I am not statistically oriented, so I am hoping you might be able to help.
I have a small lab setup that mimics a larger natural process (natural disaster). I have designed and completed 46 experiments varying a few control parameters. I want to describe the wind speeds over which I tested in the little experimental setup, without listing all 46 of them. Wind speed is one of those parameters I had control of, so my choice of wind speed does not statistically indicate or correspond to the distribution of wind speeds found in the original natural phenomenon, but was chosen in a rather selfish way to test the limits of a model.
I do not know if my data set of 46 wind speeds is a population or a sample though. I must be over-thinking this!

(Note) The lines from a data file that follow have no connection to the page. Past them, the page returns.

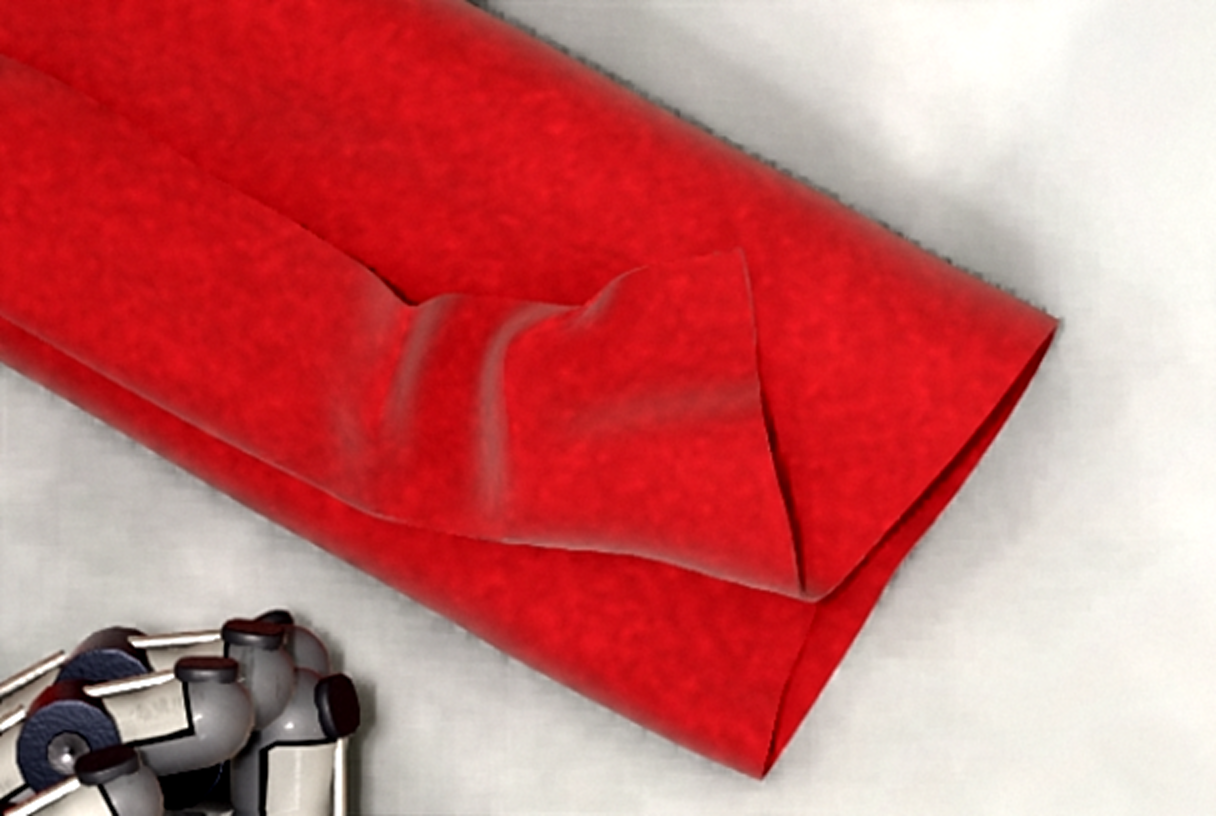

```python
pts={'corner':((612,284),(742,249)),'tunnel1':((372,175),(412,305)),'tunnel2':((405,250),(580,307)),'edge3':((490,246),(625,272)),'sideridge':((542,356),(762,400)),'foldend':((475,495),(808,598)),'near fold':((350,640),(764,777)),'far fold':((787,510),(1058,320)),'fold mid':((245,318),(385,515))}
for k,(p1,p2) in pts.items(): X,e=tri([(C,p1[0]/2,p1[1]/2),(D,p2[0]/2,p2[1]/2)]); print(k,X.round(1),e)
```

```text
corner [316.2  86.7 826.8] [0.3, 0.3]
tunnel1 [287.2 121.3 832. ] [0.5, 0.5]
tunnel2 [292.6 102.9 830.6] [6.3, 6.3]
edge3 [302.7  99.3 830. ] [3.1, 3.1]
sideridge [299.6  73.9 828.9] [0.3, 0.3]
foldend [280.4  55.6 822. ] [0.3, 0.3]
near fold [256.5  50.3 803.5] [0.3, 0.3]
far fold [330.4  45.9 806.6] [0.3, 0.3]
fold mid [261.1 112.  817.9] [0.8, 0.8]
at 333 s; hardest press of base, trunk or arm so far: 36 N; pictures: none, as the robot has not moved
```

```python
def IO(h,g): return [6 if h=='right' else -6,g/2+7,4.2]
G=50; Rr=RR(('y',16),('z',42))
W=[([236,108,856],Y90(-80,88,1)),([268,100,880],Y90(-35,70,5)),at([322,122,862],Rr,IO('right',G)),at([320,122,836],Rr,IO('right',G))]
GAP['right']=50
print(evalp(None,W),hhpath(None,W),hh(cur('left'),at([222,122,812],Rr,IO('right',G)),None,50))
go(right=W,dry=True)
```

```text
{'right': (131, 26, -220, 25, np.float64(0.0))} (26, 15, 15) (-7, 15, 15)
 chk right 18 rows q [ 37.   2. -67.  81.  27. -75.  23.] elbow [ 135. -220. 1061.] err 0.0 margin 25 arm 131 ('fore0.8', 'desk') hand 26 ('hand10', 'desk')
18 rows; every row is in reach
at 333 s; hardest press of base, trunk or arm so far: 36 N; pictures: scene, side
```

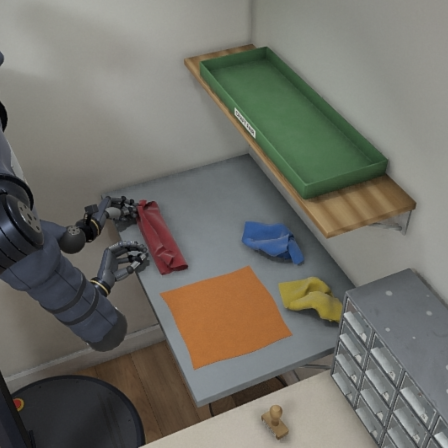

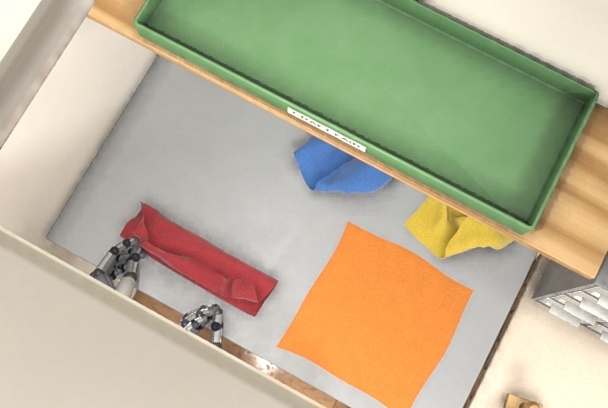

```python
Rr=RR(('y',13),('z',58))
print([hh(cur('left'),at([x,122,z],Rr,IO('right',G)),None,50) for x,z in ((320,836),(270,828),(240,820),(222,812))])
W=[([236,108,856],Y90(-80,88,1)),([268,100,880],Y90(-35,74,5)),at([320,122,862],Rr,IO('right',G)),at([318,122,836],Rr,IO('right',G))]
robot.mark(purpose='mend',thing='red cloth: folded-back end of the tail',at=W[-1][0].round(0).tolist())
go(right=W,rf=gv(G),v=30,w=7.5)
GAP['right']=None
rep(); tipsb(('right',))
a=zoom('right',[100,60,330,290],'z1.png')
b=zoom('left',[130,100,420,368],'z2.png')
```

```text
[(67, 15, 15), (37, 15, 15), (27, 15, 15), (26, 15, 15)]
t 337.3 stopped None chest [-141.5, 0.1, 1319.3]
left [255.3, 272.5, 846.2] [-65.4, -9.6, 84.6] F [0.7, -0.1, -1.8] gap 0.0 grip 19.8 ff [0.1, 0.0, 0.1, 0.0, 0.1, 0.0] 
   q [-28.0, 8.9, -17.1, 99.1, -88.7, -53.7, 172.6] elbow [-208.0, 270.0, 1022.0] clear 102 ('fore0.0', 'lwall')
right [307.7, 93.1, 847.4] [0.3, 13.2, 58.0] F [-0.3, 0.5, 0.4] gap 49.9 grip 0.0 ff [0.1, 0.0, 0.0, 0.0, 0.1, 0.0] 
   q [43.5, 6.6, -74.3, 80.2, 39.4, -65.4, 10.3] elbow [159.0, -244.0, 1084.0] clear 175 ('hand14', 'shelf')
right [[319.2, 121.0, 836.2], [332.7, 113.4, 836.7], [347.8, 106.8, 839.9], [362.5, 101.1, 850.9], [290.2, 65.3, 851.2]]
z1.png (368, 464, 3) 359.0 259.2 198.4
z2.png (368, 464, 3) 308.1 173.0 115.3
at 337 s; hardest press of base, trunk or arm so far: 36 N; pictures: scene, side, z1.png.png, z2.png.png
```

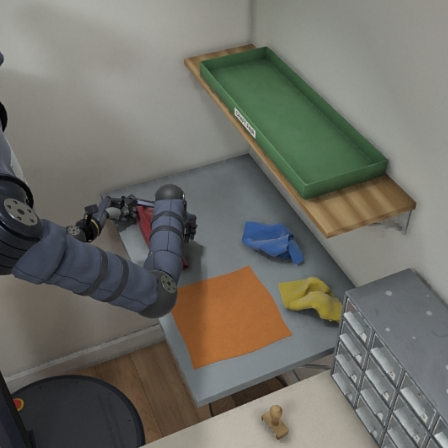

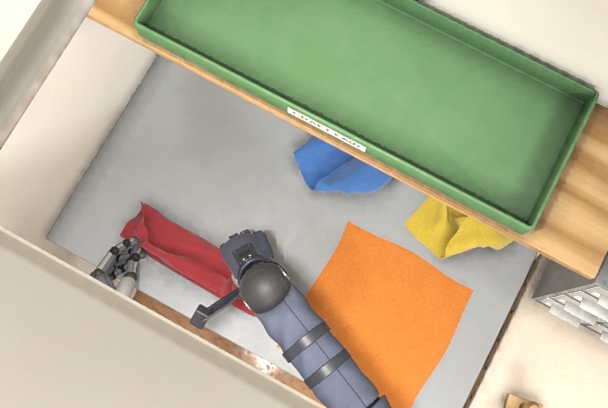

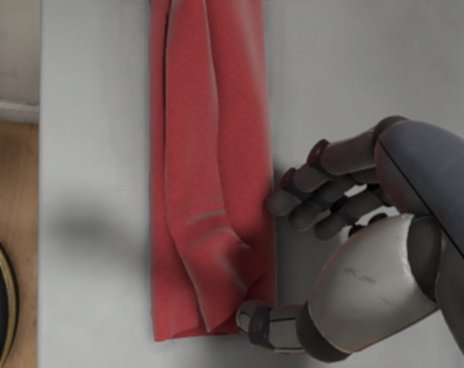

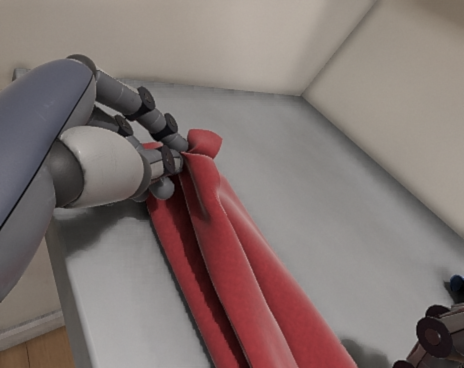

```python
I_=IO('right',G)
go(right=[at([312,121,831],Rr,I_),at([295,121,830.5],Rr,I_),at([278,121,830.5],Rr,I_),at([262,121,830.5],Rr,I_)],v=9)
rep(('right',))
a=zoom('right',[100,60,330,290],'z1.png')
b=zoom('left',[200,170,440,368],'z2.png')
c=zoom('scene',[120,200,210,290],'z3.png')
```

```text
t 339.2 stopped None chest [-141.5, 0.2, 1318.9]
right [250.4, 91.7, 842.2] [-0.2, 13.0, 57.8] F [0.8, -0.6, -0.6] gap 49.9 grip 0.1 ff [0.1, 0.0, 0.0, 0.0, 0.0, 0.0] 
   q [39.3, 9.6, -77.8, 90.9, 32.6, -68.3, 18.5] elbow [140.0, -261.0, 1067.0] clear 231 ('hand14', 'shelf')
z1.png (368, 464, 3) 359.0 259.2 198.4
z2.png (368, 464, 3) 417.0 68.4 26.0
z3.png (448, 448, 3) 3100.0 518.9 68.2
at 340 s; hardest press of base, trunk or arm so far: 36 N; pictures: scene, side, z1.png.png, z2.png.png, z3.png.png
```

I was leaning towards sample: While I do have all the data for all the experiments I conducted in this little setup, I do not have all the data for all the possible experiments this setup could produce, and I certainly do not have wind data for all the times the original process occurred in nature... which is what I was modeling to begin with. so sample?
But, I really just want to convey the range of wind speeds over which I tested (and I controlled the wind speed as a parameter). I am not saying these wind speeds are statistically similar to all the ones that occur during all these natural disasters, but just how to describe the data to people without giving them a list of 46 wind speeds.
super silly, I am sure. (sorry!) hoping someone can set me straight? thanks.